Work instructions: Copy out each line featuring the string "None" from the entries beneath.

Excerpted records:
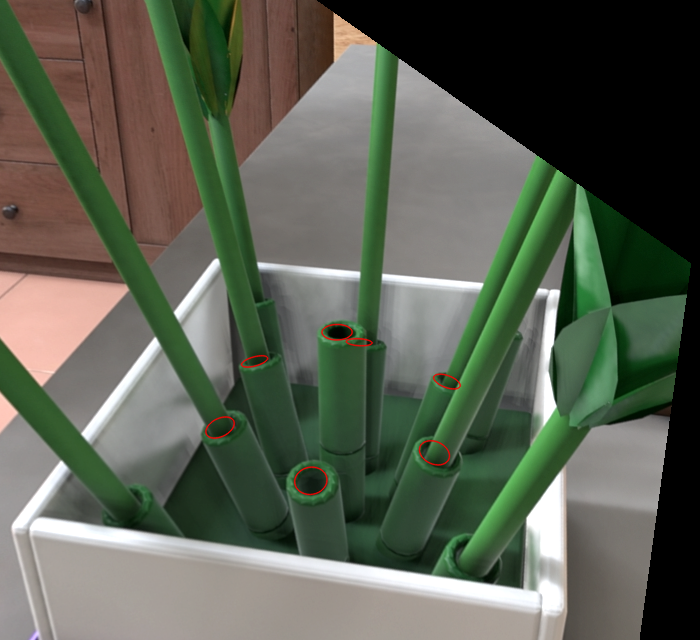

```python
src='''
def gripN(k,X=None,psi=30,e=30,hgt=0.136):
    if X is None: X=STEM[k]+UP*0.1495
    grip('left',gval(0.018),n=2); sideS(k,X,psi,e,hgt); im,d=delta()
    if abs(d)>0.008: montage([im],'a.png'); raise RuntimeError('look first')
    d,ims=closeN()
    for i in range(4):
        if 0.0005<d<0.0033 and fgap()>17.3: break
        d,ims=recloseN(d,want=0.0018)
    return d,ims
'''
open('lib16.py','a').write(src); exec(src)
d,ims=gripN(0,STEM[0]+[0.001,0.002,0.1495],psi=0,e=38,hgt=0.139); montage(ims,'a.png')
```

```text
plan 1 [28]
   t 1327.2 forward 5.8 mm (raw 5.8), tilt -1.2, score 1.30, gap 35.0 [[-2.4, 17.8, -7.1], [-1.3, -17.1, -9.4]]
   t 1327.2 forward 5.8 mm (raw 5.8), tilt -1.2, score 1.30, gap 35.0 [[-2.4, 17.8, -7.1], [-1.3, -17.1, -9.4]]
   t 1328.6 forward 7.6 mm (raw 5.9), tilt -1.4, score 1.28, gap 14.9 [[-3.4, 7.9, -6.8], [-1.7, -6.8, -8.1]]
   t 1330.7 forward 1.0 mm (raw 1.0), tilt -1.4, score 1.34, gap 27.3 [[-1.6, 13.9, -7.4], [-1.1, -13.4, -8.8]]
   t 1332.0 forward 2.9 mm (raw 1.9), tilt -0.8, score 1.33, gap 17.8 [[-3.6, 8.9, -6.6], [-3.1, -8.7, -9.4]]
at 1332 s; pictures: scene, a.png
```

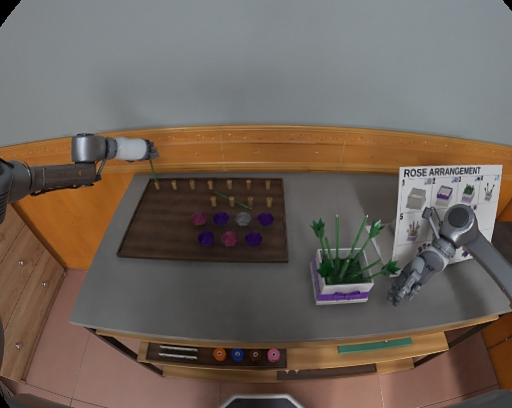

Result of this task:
def gripN(k,X=None,psi=30,e=30,hgt=0.136):
    if X is None: X=STEM[k]+UP*0.1495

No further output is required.